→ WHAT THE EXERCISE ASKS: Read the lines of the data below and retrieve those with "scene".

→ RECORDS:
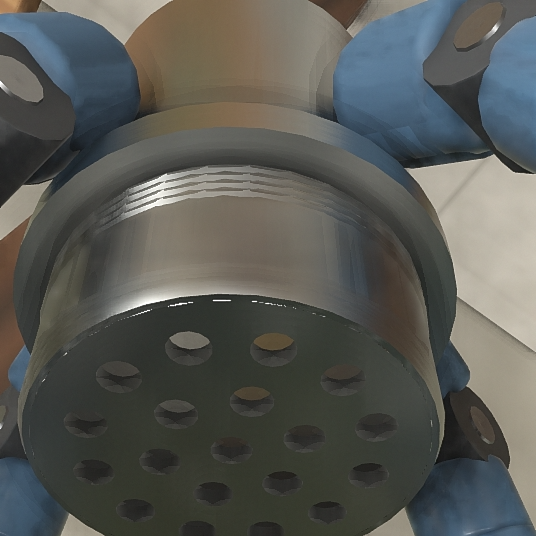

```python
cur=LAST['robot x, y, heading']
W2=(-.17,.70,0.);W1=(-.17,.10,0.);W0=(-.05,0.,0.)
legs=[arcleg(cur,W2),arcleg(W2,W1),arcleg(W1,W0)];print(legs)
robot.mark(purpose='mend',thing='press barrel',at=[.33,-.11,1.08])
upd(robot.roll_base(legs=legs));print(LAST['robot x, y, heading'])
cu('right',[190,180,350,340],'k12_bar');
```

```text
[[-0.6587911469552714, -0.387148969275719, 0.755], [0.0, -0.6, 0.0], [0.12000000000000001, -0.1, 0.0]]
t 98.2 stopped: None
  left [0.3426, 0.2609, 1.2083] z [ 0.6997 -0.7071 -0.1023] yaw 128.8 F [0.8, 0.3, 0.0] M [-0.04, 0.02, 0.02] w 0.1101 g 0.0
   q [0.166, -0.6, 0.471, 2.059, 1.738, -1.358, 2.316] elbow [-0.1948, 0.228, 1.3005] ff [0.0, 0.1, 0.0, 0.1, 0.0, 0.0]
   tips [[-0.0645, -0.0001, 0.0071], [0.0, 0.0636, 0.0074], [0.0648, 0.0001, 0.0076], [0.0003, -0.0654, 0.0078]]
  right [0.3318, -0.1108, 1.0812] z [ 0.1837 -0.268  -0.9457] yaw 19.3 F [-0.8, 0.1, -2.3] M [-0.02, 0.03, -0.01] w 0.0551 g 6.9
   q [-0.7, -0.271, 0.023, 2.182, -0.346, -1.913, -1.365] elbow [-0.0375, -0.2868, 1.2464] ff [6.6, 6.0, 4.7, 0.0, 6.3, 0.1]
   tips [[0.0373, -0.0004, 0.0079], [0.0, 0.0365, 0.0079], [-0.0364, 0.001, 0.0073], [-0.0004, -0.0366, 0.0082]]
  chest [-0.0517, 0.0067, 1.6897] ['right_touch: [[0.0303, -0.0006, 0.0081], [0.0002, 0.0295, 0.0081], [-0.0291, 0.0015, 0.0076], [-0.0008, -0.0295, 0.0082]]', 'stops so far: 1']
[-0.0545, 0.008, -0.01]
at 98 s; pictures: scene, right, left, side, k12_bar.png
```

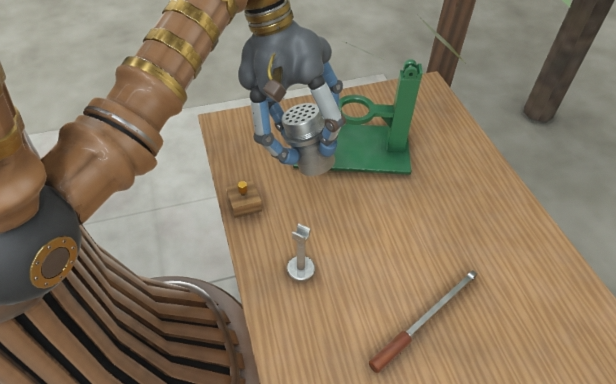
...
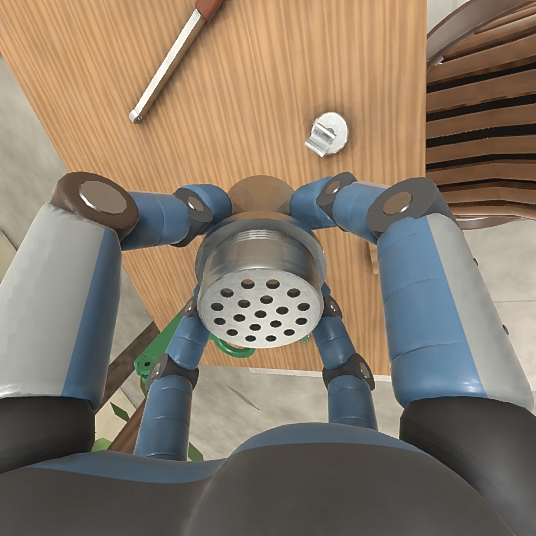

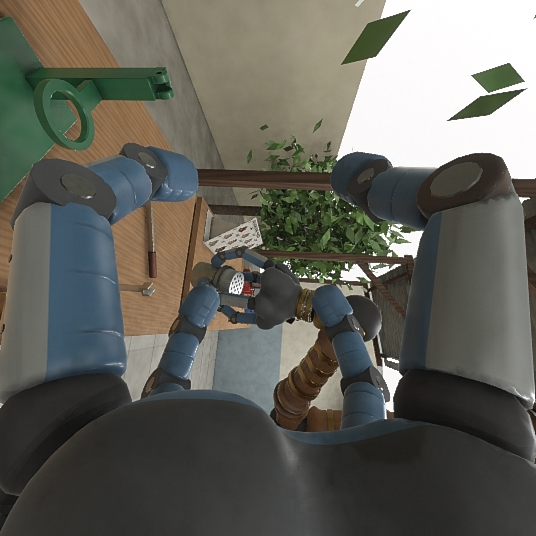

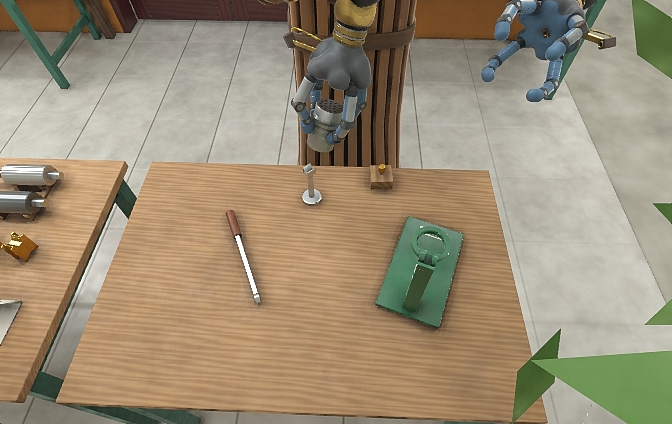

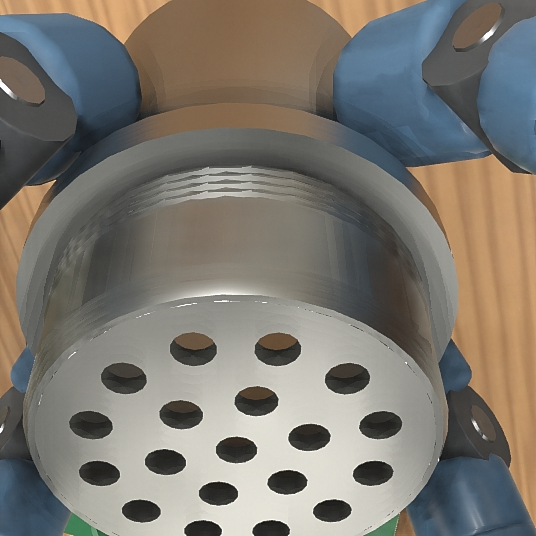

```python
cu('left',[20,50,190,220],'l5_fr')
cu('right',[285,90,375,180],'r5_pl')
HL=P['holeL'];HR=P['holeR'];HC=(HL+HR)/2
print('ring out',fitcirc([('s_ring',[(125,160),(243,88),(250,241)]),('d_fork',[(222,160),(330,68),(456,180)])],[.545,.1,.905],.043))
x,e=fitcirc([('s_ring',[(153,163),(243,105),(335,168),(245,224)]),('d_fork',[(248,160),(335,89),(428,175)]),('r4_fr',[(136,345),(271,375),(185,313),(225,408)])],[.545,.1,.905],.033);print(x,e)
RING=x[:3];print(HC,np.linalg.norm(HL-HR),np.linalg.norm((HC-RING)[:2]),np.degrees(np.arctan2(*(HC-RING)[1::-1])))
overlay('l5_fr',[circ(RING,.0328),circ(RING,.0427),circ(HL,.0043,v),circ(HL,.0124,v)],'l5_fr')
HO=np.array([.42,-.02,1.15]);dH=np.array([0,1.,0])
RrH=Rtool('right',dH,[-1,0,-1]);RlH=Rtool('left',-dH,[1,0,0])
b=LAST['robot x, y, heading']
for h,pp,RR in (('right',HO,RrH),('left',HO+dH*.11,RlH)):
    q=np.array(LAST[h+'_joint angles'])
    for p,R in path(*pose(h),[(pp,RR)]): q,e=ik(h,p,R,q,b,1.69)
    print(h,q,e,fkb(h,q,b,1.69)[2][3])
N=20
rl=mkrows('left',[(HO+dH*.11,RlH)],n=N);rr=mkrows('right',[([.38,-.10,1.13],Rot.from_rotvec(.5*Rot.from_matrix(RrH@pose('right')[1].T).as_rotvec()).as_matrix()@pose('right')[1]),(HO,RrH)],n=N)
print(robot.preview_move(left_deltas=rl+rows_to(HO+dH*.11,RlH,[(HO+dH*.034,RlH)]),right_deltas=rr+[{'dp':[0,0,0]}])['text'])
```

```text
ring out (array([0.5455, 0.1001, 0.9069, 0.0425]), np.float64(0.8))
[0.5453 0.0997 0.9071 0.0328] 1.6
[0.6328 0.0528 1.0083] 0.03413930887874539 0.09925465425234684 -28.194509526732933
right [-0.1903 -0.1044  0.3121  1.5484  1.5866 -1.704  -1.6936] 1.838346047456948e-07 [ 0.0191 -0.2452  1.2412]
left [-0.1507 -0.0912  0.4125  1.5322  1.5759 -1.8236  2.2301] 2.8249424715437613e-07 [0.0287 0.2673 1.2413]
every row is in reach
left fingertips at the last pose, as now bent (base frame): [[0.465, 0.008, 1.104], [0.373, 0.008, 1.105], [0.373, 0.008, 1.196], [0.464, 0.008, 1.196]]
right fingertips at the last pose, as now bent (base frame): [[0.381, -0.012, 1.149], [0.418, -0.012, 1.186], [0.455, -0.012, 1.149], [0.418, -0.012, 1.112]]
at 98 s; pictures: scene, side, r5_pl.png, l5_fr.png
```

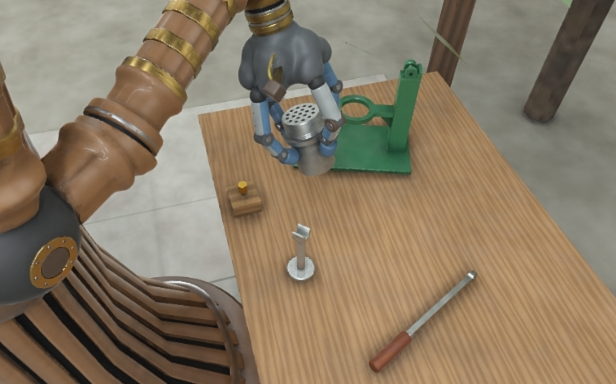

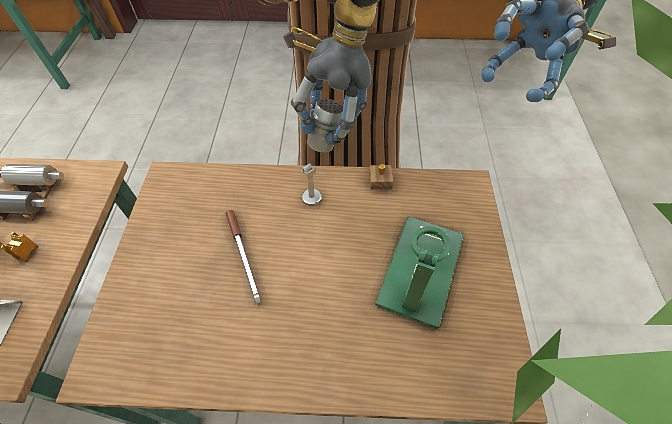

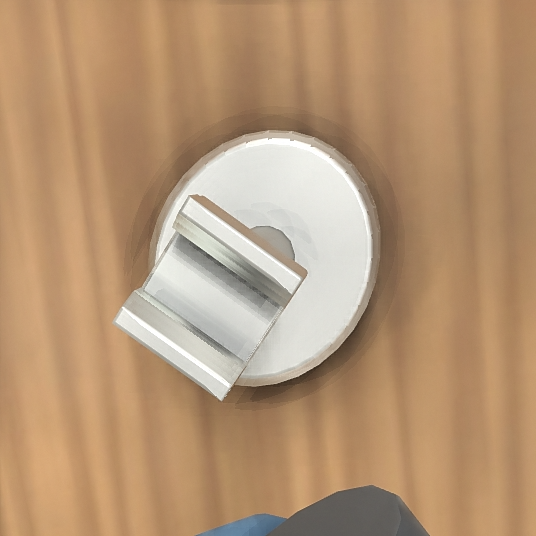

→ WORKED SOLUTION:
at 98 s; pictures: scene, right, left, side, k12_bar.png
at 98 s; pictures: scene, side, r5_pl.png, l5_fr.png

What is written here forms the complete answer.